[R-G] [BillTottenWeblog] In The Dark With Both Hands
Bill Totten
shimogamo at attglobal.net
Fri Mar 7 16:04:39 MST 2008
by John Michael Greer
The Archdruid Report (February 27 2008)
Druid perspectives on nature, culture, and the future of industrial society
Composting, the theme of the last two Archdruid Report posts, has turned
out to be unusually timely as the current winter draws toward its end.
The prospects for this year's wheat crop, a topic of discussion until
recently relegated to Grange halls and local newspapers in small western
towns, have recently become the focus of news stories and punditry in
business media worldwide.
There's good reason for this unexpected shift of attention. A sequence
of jarring upward leaps in the commodity markets have brought wheat
prices up to levels never before seen in modern times, with no visible
end in sight. Other grains and, for that matter, a wide range of other
agricultural commodities, have posted vertiginous price hikes of their
own.
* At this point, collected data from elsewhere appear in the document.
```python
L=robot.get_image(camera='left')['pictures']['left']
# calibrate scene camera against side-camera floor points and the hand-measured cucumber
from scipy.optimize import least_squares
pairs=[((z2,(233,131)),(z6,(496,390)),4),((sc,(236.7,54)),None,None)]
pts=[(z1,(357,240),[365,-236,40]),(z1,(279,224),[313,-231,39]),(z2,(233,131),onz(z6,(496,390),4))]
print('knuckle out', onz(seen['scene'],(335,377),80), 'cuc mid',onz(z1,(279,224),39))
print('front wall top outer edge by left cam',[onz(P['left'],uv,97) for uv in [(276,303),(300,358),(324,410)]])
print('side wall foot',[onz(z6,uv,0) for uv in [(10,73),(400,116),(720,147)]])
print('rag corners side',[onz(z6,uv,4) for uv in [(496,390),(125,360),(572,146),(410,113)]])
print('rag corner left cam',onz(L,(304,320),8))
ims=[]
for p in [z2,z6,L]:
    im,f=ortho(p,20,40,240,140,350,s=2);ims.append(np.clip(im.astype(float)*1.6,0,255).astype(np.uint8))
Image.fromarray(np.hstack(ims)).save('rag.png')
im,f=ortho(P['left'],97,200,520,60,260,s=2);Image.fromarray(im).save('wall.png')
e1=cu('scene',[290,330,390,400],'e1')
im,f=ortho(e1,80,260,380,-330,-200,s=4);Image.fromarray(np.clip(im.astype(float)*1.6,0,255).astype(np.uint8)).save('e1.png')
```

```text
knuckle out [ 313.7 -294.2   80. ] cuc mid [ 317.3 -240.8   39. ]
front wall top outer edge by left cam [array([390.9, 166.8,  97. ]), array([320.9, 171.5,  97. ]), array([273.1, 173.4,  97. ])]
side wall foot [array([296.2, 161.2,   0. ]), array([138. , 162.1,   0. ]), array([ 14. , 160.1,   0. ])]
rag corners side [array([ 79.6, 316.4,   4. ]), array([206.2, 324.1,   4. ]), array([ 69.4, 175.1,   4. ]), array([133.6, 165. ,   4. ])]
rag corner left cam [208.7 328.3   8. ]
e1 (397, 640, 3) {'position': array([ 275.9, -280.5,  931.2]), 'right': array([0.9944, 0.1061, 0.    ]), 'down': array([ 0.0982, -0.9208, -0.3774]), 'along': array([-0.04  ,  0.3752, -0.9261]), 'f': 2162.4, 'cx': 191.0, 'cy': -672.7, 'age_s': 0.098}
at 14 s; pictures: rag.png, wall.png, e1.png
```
Unlike so many of the booms and busts that have enlivened recent
economic history, the current surge in grain prices isn't insulated from
the real economy of goods and services, and has already begun to play
out in rising food costs worldwide.
The boom in grain prices is the product of many factors. At the top of
the list belongs the simple if awkward fact that the world's capacity to
produce grain in recent years has failed to keep up with increasing
demand. Despite all the handwaving of cornucopian economists, it turns
out, the world really is finite, and rising demand for grain-fed
livestock in newly prosperous India and China turned out to be the
proverbial one straw too many for the world's agricultural system. Add
to that the impact of climate instability on grain harvests, the
activities of speculators, and the bizarre spectacle of the current
biofuel boom, in which large portions of the industrial world are
attempting to cope with rising petroleum prices by pouring their food
supply into their gas tanks, and you have a fine recipe for chaos in the
grain market.
Still, there's another factor at work, one that will likely play a major
role in the agricultural history of the next century or so. The
fertilizers that make modern industrial agriculture work derive almost
entirely from nonrenewable sources. Nitrate and ammonia fertilizers are
manufactured from natural gas; phosphates come from rock phosphate, and
potassium from mineral potash deposits - and global supplies of the
first two of these, at least, are beginning to run short.
It's been argued that this isn't a problem, because improvements in
technology make it possible to extract economically useful amounts of
minerals from ever more dilute source materials. In theory, this is
quite true. In practice, though, a crucial ingredient usually gets left
out of the mix: the more dilute the source material, the more energy
needs to be invested per unit of refined product. During the last two
decades of the 20th century, when energy prices reached their lowest
levels in human history, nobody needed to pay attention to the energy
side of the equation, and this fostered a climate of thought in which
futurists could picture future industrial societies that met all their
material needs by extracting dissolved minerals from seawater.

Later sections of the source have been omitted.